Бездвижный и безмолвный, жрец стоял, подобный статуе, созерцающей бесконечную пустоту. Яростный удар безрассудного принца, рассекший щеку Придатка Айши, пронзил его, духовного отца Хаффы, насквозь. Голосами тысяч стонала раненая душа, требуя отмщения вероломному клинку.
- Что тебе нужно, Высший? – опомнившись, едва слышно прошелестел Менетах.
Дурные предчувствия точили тишину, как вода точит камень. Душный воздух кольцами обвивался вокруг рукоятей, лишая холодной ясности рассадка – дара Творца Блистающим.
- Того же, чего жаждет любой, - отозвался Фахраш, заставив придатка смахнуть с рукояти несуществующие пылинки. – Понять, что случилось. Я не верю, что лишь случайность вела лезвием сиятельного шах-заде. Это неспроста произошло здесь и сейчас, такие вещи вообще редко отмечены лишь клеймом случайности!
- Случайность или нет, - горько вздохнул Менетах, - ныне меня заботит иной вопрос: что будет теперь?.. как откликнется Хаффа на столь ужасное преступление да еще и свершенное не безымянной бродягой, а сыном самого шаха! Не стали ли мы только что свидетелями начала конца?..
Придаток Менетаха смахнул с грубой щеки слезу. Впервые Двуязыкий видел старейшего из жрецов без железной маски, которую копеш не снимал даже перед гардой самых верных слуг.
- Что до принца... - продолжил Менетах, и в голосе его неуверенность и сомнения заглушали все остальное, - те дела будут решать судьи. Так сказал шах...
- У нас с тобой не так много общего, - Фахраш словно перекидывал слова между двумя лезвиями, прежде чем дать их услышать старому жрецу, - но конец той Хаффы, которую мы знаем, не нужен ни мне, ни тебе. Неужели не было никаких знамений, никаких предвестников? Зная корни зла, достаточно перерезать их, и не надо тупить лезвия, разрубая бесчисленные ветки ядовитого древа! Не знаешь ли ты чего-то, что кажется необычным? Что могло толкнуть руку Ашшира? Или кто?
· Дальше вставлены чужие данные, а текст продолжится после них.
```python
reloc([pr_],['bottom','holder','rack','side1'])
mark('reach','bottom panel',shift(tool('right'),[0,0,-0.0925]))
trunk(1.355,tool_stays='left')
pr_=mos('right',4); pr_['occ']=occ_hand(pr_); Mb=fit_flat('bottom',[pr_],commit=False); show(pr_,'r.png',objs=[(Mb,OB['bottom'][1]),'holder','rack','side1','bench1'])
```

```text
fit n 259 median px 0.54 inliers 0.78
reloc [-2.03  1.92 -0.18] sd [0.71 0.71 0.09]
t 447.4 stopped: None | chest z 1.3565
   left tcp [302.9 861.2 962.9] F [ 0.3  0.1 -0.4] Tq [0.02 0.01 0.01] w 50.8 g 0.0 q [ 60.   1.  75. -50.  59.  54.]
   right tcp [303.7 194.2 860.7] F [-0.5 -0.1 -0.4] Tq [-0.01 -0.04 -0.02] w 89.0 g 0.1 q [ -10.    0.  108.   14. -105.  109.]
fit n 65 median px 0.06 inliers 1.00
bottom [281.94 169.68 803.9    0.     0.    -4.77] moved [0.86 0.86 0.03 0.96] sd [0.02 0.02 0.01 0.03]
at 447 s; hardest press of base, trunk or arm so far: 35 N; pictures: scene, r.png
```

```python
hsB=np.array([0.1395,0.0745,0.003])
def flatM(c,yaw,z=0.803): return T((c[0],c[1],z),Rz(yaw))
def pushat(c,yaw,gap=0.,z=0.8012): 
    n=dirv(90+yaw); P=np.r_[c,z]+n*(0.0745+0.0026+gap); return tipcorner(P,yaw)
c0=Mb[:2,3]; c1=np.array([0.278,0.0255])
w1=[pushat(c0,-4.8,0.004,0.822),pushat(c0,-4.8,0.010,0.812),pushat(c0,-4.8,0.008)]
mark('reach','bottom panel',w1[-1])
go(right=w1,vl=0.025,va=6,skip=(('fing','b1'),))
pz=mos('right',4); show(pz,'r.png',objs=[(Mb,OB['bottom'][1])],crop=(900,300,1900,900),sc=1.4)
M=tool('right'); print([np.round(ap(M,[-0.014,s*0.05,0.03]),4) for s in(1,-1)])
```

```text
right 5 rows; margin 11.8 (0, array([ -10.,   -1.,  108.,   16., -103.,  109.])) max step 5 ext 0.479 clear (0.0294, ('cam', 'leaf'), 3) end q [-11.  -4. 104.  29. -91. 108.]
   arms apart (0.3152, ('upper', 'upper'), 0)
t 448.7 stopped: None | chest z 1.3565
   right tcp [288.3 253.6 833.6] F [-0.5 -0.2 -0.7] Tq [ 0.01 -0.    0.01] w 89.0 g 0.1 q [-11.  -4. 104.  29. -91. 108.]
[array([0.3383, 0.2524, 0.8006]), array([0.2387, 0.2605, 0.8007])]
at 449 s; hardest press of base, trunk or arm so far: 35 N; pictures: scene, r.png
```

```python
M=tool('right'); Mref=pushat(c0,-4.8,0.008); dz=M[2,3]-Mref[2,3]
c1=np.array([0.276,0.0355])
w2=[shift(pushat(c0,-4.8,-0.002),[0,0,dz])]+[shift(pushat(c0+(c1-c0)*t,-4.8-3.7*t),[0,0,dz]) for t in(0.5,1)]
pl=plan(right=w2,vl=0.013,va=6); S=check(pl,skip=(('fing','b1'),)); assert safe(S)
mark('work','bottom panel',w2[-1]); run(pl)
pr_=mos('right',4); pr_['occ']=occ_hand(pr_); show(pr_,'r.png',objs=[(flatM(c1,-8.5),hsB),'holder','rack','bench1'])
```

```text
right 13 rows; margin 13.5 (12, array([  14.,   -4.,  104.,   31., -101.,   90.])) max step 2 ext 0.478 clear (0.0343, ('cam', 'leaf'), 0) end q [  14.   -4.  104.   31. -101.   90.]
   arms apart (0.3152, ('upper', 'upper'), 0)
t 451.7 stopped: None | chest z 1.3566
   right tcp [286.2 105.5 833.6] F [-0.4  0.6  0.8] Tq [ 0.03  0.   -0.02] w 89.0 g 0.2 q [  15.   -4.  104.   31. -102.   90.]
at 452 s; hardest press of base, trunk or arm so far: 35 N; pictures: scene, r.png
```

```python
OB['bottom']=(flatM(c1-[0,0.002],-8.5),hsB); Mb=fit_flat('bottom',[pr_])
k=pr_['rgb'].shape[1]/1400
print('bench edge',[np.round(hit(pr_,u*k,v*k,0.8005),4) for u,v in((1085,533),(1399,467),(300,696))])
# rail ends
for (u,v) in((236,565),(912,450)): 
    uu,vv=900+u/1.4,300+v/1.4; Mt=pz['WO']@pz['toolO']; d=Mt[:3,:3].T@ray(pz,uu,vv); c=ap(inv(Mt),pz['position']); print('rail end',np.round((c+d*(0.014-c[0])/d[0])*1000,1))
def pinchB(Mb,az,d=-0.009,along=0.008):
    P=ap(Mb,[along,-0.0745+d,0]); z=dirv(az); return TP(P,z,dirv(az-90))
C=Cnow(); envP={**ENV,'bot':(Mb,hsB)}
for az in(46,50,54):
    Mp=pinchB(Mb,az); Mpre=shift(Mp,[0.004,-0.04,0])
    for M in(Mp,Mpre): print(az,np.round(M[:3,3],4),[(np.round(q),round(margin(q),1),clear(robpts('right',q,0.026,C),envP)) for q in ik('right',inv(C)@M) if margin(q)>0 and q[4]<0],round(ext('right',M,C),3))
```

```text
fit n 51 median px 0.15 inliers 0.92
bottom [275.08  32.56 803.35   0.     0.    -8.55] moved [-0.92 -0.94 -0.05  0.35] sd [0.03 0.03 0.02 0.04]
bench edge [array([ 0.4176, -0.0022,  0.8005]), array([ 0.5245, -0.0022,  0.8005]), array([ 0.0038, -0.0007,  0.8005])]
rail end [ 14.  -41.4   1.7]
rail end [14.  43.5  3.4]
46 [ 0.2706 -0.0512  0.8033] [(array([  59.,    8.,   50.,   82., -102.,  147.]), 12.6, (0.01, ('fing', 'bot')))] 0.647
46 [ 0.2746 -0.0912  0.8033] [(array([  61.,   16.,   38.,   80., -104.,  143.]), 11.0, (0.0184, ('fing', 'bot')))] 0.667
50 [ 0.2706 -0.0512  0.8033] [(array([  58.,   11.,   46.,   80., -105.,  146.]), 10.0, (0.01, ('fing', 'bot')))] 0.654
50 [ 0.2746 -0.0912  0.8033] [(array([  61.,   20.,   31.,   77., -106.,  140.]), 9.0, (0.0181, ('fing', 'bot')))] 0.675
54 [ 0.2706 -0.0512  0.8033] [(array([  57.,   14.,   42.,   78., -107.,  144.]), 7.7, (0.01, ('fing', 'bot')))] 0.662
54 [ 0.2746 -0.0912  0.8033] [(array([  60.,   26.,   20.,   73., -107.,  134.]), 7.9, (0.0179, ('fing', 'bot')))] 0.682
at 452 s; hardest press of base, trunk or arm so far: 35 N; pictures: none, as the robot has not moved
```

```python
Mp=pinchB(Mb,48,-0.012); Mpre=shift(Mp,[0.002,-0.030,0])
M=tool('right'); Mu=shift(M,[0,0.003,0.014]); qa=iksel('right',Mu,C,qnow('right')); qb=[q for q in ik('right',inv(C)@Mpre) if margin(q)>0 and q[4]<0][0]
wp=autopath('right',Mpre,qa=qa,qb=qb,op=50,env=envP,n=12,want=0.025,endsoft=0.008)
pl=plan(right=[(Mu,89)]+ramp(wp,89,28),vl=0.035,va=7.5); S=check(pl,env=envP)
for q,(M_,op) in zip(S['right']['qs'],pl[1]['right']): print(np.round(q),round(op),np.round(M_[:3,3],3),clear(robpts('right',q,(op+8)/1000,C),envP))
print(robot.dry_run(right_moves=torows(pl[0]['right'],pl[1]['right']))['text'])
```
Ведь не воля же Творца!
Он помолчал, давая копешу время прийти в себя после веерной атаки вопросами, которые летели, подобно ножам Бао-Гунь.
- Прости, жрец... А что до судей – надо знать, кто ими будет.
- Были предзнаменования, - рассеянно прошептал Менетах, - однако слишком запоздало... юная Месектет принесла новости...
Жрец поднял мутный взгляд, скользнул им по развдоенному клинку Двуязыкого. Дрожь пробежала по клинку старика, словно его пронзило полное понимание того, что доселе было скрыто.
- Однако... однако время покажет, - бросил Менетах, поспешно подбирая слова, - что до судей, то на все воля шаха. Думаю, Фахраш Двуязыкий, всему свой час.
Фахраш покачнулся в ножнах, кисточка обвила гарду, словно вцепилась в нее. И, хотя Блистающие не сознавали того, Придаток Шемир смотрел на жреца так, словно хотел встряхнуть его за плечи, вырвать из глубоких ножен оцепенения и покорности, в которые так легко провалиться.
- Какие знамения? Расскажи! Может быть, они говорят еще о чем-то, что не поздно предотвратить! Что с тобой, жрец? Ты никогда не отчаивался, неся жителям жемчужины пустыни волю Творца!
- Юная Месектет сегодня ночью грезила, - после короткого раздумья произнес Менетах, - она слышала голос дремлющего Пророка, коий вложил в ее уста предсказание. И сейчас я вижу, что оно сбылось...
Впервые Менетах расточал тайны столь щедро. Вникая, Двуязыкий не переставал удивляться тому, что старый хитрец, искуснейший из интриганов Хаффы, не просит ничего взамен. Видимо, так велико было потрясение.
Впрочем, Фахраш тоже был поражен. Голос молчаливого... Возможно ли это? Вчера зюльфакар замер бы на месте, но сегодня... Сильнее потрясти его было невозможно.
- И что же сказал Марукку? - голос взволнованно задребезжал.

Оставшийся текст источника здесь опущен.